Paper SS+OX-WeM5
X-ray Linear Dichroism of Epitaxial (Fe,N) Co-Doped Rutile TiO₂ Thin Films

Wednesday, October 31, 2012, 9:20 am, Room 22

Efficient visible light photocatalysis could revolutionize hydrogen production, chemical synthesis, and pollution mitigation. Binary oxides such as TiO₂ have received much attention for these applications since they are stable under aqueous and oxidizing conditions, and show promise as ultraviolet-light photocatalysts. However, to operate in the visible portion of the solar spectrum, the wide bandgap of these oxides (~3 eV for rutile TiO₂) must be reduced. Anion doping of anatase TiO₂ has been widely explored, and shows some promise. However, in nanoparticles and fine powders, it can be difficult to determine the structural and electronic behavior of N dopants. Homoepitaxial Fe:TiO₂ and (Fe,N):TiO₂ thin films deposited on rutile TiO₂(110) were investigated by x-ray absorption spectroscopy (XAS) and associated theoretical simulations to elucidate the detailed structure of the doped materials.

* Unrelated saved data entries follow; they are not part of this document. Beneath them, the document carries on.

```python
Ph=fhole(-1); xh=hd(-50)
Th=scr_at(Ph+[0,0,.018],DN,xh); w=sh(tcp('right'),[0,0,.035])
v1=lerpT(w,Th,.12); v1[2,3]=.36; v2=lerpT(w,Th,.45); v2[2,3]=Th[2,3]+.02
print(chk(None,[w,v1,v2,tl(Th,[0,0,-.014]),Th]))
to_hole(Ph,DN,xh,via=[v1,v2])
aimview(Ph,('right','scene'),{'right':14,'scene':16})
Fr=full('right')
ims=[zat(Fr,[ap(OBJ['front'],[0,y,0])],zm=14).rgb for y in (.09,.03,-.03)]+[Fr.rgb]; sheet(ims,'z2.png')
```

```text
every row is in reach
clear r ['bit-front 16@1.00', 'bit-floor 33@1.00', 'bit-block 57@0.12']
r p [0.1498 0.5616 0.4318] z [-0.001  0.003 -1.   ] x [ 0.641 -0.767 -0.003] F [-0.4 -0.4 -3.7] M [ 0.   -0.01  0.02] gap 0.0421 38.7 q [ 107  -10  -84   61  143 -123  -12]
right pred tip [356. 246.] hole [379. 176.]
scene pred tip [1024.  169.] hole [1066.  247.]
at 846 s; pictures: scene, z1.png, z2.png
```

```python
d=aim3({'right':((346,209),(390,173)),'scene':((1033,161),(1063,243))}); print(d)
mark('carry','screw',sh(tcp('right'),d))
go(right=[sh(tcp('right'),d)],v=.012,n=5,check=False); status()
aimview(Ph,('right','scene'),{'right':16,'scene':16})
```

Co-doping with N was found to increase the extent of Fe incorporation into the rutile lattice. X-ray absorption near edge spectroscopy (XANES) spectra were collected at the Ti L-edge, Fe L-edge, O K-edge, N K-edge, and Ti K-edge. No evidence of structural disorder associated with a high concentration of oxygen vacancies was observed. Substitution of Fe for Ti could not be confirmed, although secondary phases such as Fe₂O₃ and metallic Fe could be ruled out. The similarity of the N K-edge spectra to O, and the presence of a strong x-ray linear dichroism (XLD) signal for the N K-edge, indicates that N is substitutional for O in the rutile lattice, and is not present as a secondary phase such as TiN. Simulations of the XANES spectra qualitatively confirm substitution, although N appears to be present in more than one local environment. Although optical absorption spectra confirm that substitutional N redshifts optical bandgap of Fe-doped rutile into the visible region, the film surfaces are photochemically inert with respect to hole-mediated decomposition of adsorbed trimethyl acetate.